Uitspraak
RECHTBANK LIMBURG
1.de coöperatie COÖPERATIEVE RABOBANK U.A.,
RABOHYPOTHEEKBANK N.V.,
1.[hypotheekgever] ,
[belanghebbende sub 3],
[beslaglegger],
handelend onder de naam BOOMKWEKERIJ [Y] ,
Rechtbank Limburg
In deze zaak heeft de voorzieningenrechter van de Rechtbank Limburg op 15 maart 2017 uitspraak gedaan in een kort geding betreffende de onderhandse verkoop van een onroerende zaak. Verzoeksters, de coöperatie Coöperatieve Rabobank U.A. en Rabohypotheekbank N.V., hebben verzocht om verlof voor de onderhandse verkoop van een registergoed op basis van artikel 3:268 lid 2 BW. Tijdens de mondelinge behandeling op 8 maart 2017 zijn de belanghebbenden opgeroepen, maar belanghebbende sub 3 is niet verschenen. Verzoeksters waren vertegenwoordigd door hun advocaat, mr. J.B.Th. van 't Grunewold, en mr. M.J.H. Verburg. Tijdens de zitting hebben enkele andere partijen, waaronder [A], [B] en [beslaglegger], aangegeven een hoger bod te willen uitbrengen.
De voorzieningenrechter heeft overwogen dat, hoewel de verzoeksters een onderhandse verkoop hebben voorgesteld, er aanwijzingen zijn dat een openbare verkoop mogelijk een hogere opbrengst zou genereren. De voorzieningenrechter heeft vastgesteld dat de partijen die een hoger bod willen uitbrengen, niet allemaal tot de groep behoren die formeel een bod kan uitbrengen. Dit heeft geleid tot de conclusie dat de onderhandse verkoop niet de beste optie is, omdat de schuldenaar mogelijk benadeeld zou worden door een lagere opbrengst.
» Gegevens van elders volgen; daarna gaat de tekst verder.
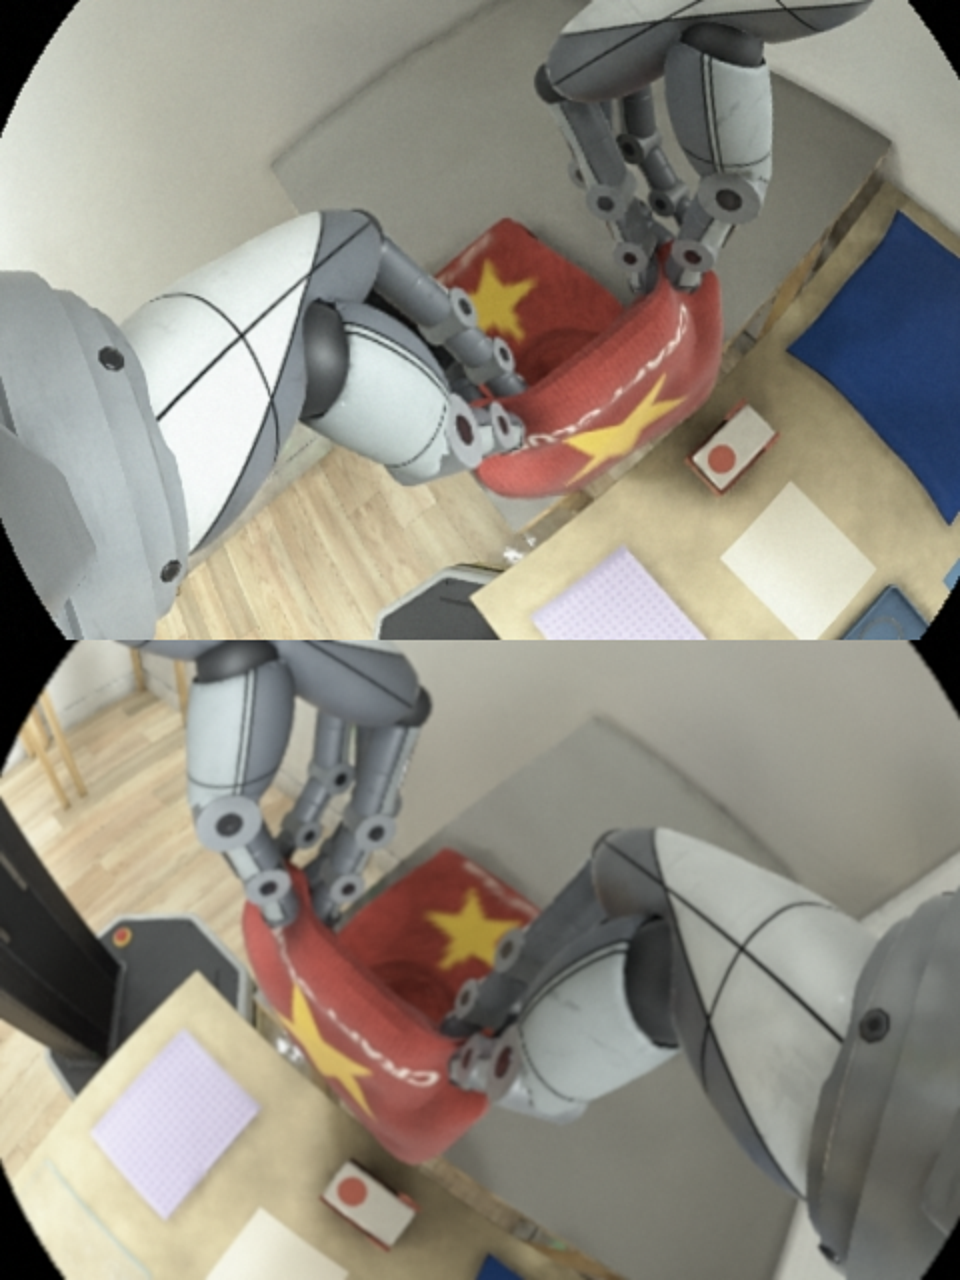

Daarom heeft de voorzieningenrechter het verzoek tot onderhandse verkoop afgewezen en bepaald dat de verkoop openbaar dient te geschieden. De openbare verkoop is vastgesteld op 16 mei 2017 om 13.30 uur in Hotel en Congrescentrum Papendal te Arnhem. Tevens is bepaald dat de bekendmaking van de executieverkoop zal plaatsvinden via de gebruikelijke kanalen door Hekkelman advocaten en notarissen te Nijmegen.